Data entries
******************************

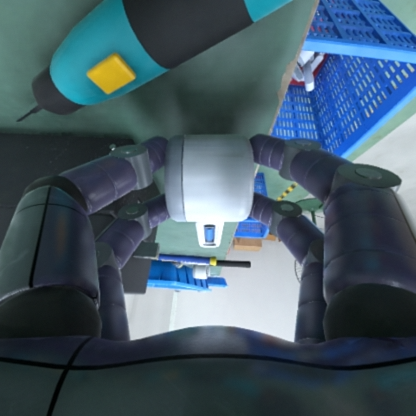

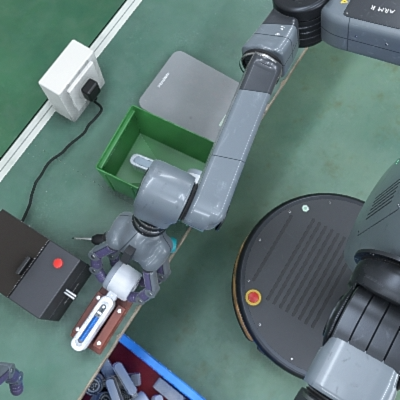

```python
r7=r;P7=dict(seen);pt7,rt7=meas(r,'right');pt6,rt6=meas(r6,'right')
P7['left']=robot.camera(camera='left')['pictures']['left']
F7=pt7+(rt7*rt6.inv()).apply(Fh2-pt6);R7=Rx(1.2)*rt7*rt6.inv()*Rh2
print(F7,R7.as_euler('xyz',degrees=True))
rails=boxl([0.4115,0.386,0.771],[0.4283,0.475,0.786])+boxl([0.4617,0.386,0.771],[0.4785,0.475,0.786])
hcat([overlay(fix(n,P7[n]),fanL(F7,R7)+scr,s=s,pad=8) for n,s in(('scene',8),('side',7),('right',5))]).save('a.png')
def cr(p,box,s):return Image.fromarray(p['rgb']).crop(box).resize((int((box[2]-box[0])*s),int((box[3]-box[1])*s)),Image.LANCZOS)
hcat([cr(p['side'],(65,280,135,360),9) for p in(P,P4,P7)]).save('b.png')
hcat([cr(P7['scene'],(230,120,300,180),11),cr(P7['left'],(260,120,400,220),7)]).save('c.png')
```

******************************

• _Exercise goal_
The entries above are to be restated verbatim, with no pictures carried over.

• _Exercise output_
```python
r7=r;P7=dict(seen);pt7,rt7=meas(r,'right');pt6,rt6=meas(r6,'right')
P7['left']=robot.camera(camera='left')['pictures']['left']
F7=pt7+(rt7*rt6.inv()).apply(Fh2-pt6);R7=Rx(1.2)*rt7*rt6.inv()*Rh2
print(F7,R7.as_euler('xyz',degrees=True))
rails=boxl([0.4115,0.386,0.771],[0.4283,0.475,0.786])+boxl([0.4617,0.386,0.771],[0.4785,0.475,0.786])
hcat([overlay(fix(n,P7[n]),fanL(F7,R7)+scr,s=s,pad=8) for n,s in(('scene',8),('side',7),('right',5))]).save('a.png')
def cr(p,box,s):return Image.fromarray(p['rgb']).crop(box).resize((int((box[2]-box[0])*s),int((box[3]-box[1])*s)),Image.LANCZOS)
hcat([cr(p['side'],(65,280,135,360),9) for p in(P,P4,P7)]).save('b.png')
hcat([cr(P7['scene'],(230,120,300,180),11),cr(P7['left'],(260,120,400,220),7)]).save('c.png')
```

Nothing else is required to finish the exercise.